Tuesday, June 15, 2010

Selfish Part 2

Good Morning world!
I just finished the chapter on selfishness in Jerry Bridges' book Respectable Sins. He showed me two more areas where I can strive to be less selfish. The first area is with money. I am a complete money hoard--I dislike spending my money. I don't have a problem spending someone else's money, just not mine. Despite my personal preference, we are commanded to give.

The Lord has given me a very compassionate heart for those in need. I often am in tears when I see a homeless person or pass by the place where all the day-laborers stand waiting for work. It is great that I have compassion, but I need to put that compassion to work. Romans 12:15 says, "If anyone has the world's goods and sees his brother in need, yet closes his heart against him, how does God's love abide in him???"

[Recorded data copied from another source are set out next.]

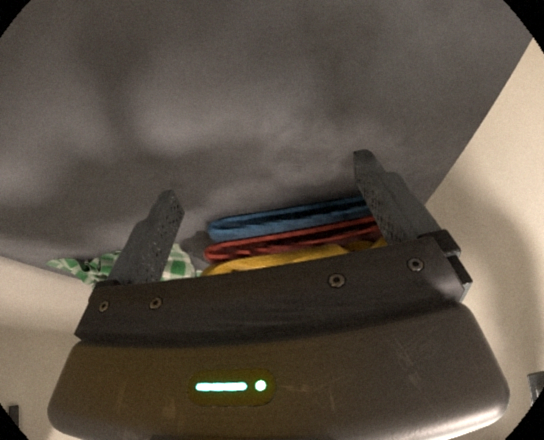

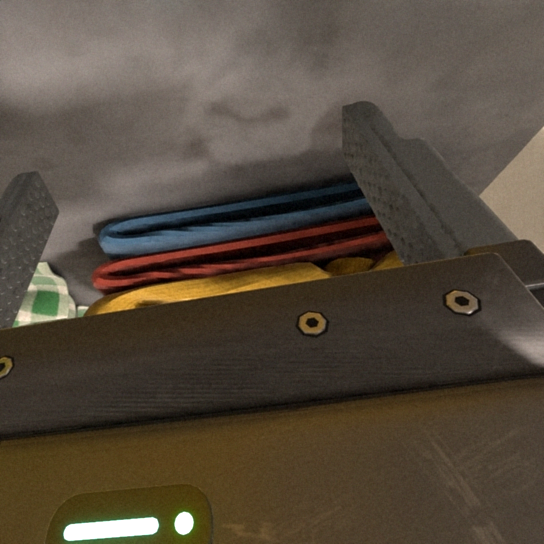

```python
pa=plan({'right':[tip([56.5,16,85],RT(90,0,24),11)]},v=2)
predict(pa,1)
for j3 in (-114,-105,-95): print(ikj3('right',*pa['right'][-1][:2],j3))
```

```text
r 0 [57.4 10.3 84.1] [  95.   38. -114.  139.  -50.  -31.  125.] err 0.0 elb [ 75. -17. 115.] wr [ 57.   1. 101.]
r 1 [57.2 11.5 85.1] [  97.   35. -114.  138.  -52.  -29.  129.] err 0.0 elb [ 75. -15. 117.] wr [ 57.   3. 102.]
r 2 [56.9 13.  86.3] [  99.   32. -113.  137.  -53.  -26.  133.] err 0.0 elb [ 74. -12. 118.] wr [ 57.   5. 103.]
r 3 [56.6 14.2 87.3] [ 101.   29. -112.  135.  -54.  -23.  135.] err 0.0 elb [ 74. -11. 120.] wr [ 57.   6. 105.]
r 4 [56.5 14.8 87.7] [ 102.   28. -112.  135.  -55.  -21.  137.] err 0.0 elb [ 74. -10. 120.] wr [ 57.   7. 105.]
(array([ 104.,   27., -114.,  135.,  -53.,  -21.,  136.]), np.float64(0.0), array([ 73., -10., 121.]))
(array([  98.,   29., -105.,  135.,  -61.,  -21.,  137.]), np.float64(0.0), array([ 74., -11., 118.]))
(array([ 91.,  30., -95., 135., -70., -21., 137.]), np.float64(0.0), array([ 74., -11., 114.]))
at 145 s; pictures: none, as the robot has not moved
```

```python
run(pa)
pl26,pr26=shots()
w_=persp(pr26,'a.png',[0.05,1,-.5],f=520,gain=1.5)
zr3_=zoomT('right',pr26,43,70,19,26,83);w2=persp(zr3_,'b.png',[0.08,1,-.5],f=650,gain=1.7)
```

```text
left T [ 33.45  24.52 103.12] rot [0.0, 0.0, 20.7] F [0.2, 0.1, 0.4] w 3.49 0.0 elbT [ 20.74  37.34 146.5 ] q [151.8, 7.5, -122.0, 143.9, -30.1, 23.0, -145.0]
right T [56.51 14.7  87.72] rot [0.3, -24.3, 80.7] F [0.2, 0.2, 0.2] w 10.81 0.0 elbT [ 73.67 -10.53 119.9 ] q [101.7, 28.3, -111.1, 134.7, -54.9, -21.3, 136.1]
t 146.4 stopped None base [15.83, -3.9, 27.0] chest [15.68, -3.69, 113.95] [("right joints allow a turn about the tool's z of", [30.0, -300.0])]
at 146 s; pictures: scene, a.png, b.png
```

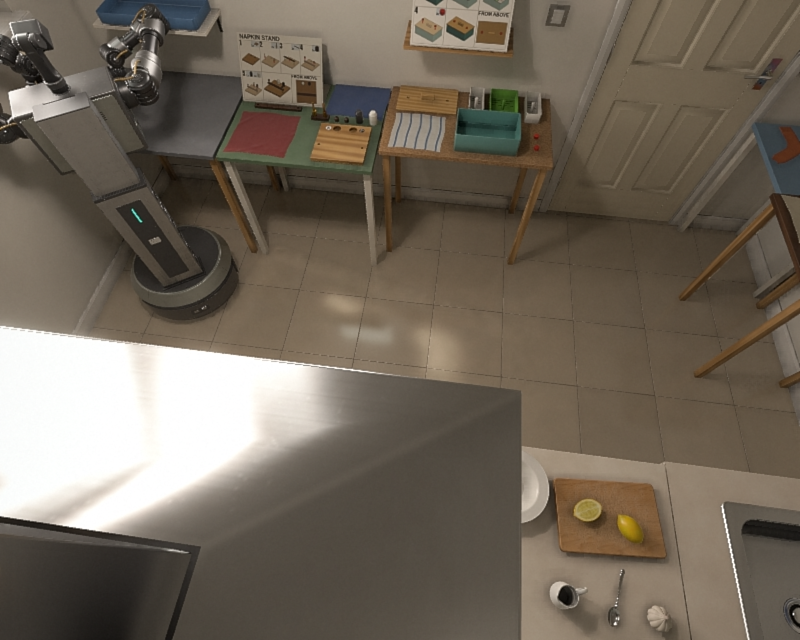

The last area where selfishness is be manifested is in the trait of inconsiderateness. Bridges had a lot of good points, but I wanted to share the one that applies to what has been on my mind lately...marriage:) Selfishness can be found in marriages where each spouse expects the other to meet his or her needs, instead of thinking how they can serve each other. Anthony is such a great, selfless servant. He is constantly thinking about what I need. Last week, he knew my messy car was stressing me out, so while i was away in Austin, he went and had it cleaned. Wow, great guy, right?? I know! Not only does he know my tangible needs, he understands my emotional needs. For example, when I am hanging out over at Anthony's place and it is time to go, he knows my reaction. I tend to get all worked up because I don't want to go home. And then I start panicking because I have to find all my stuff that I have strewn all over his apartment. Bah! It is a big, stupid ordeal for me. He knows that though, and he goes and gets all my stuff for me, so that I will be ready to go. Could I do those things? Yes, of course. But he is going out of his way to meet my needs.
An unselfish person is always balancing his or her needs and concerns with the needs and concern of others. That is what I am striving for.